On Thursday, Sept. 8, students and faculty gathered in the Cheever Seminar Room to experience Zoë Skoulding’s poetry. Skoulding is a Welsh poet and translator who focuses on ecology and sound — specifically, how meaning and sound change across languages.
Listening to Skoulding read from her latest book, A Marginal Sea, I felt closer to Gambier — that is, the Gambier landscape — than I ever have in my first few weeks here. Though her poems described the Adda River in Bangor, Wales, where she is a professor of creative writing and poetry, I imagined the Kokosing.
Her poetry is rich with metaphors and personifications through which she gives nature a new sense of consciousness. Her poems contain lines like “the water speaks” and “the grass busy and afoot.” Even the phrase “apparition of ponies” made me imagine driving to Mount Vernon and seeing a carriage pass. Skoulding was able to highlight the presence of nature everywhere around us, in a way that made nature feel close, personal and accessible. What lingers is not necessarily the precise language she used, but the atmosphere she was able to bring to the room.
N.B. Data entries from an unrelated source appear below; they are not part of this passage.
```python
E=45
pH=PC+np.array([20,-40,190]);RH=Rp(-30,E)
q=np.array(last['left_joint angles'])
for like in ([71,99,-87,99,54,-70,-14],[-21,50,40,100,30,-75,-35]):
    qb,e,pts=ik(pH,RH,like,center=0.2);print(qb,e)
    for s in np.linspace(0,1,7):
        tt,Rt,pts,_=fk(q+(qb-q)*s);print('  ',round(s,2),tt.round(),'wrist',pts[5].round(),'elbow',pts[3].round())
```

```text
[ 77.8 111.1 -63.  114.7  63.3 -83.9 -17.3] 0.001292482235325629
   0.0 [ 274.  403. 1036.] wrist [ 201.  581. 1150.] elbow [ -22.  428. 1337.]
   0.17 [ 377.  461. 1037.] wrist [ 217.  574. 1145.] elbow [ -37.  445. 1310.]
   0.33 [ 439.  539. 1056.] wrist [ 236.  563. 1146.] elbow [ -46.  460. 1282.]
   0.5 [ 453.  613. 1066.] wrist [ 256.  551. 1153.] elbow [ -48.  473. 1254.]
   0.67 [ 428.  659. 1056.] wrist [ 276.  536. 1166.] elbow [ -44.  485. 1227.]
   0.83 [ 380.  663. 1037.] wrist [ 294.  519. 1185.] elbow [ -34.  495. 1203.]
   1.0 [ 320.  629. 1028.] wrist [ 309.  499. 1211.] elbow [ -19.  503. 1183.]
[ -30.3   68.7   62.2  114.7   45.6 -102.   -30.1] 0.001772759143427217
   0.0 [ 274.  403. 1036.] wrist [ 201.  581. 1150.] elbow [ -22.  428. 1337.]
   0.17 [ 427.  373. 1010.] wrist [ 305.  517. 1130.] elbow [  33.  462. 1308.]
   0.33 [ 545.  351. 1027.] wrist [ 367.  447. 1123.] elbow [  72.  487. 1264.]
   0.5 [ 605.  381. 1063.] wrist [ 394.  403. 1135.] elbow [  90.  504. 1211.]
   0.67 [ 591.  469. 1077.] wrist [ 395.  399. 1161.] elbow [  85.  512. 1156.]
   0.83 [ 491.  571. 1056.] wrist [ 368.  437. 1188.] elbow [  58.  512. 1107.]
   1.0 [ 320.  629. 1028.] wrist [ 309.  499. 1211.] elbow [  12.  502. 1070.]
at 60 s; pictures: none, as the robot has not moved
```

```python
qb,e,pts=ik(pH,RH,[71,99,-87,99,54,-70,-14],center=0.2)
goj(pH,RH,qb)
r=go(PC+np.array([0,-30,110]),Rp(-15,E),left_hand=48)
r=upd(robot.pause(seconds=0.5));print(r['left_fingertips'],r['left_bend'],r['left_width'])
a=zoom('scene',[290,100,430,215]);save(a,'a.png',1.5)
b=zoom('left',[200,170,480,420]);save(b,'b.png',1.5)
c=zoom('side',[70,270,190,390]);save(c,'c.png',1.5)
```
Skoulding was also, at times, quite humorous. One poem of hers was inspired by a particular meeting she had at Bangor University. She repeated the words “we are” and “where” over and over again. The sentences were grammatically correct, and made sense standing alone. Yet as they jumbled together, all my ears could discern were single syllables. During another of her poems, she took a brief pause to ask us whether magpies were common in the United States and whether we were aware of the superstition surrounding them — magpies often travel alone, so when one sees a lone magpie, it is customary to greet them and ask them about their family to avoid bad luck.
After the reading, there was time set aside for people to ask questions. One member of the audience asked Skoulding about her work in translation. They asked whether she viewed this work as an entirely new piece, or merely as a translated iteration of the same. Skoulding responded by comparing the work of translation to a conversation. The original determines the rhythm of the conversation and the degree of formality, whereas the translation is a response in the same vein, but exists as more than just as reproduction.
Another audience member asked who the speaker in her poems is: Skoulding herself, someone else or something in between? She urged the audience to imagine the voices of famous songs or texts we’ve read. She imagined that a song might really resonate and that the listener would become the speaker. To Skoulding, writing poetry is not simply coming up with an idea and formulating it into words; it is far more than that. She might find inspiration in something, but the final idea forms in the process of writing the poem. The idea is encapsulated in and inseparable from the poem. Therefore, the speaker cannot so clearly be discerned.
This sentiment feels true when listening to her poetry. Skoulding creates an atmosphere which connects to our experience of nature, something that is so universally resonant. Leaving Cheever Room that day, I walked out into the afternoon sun with a new awareness of the beauty that is around me. I felt I too could hear nature come and be alive in some new way.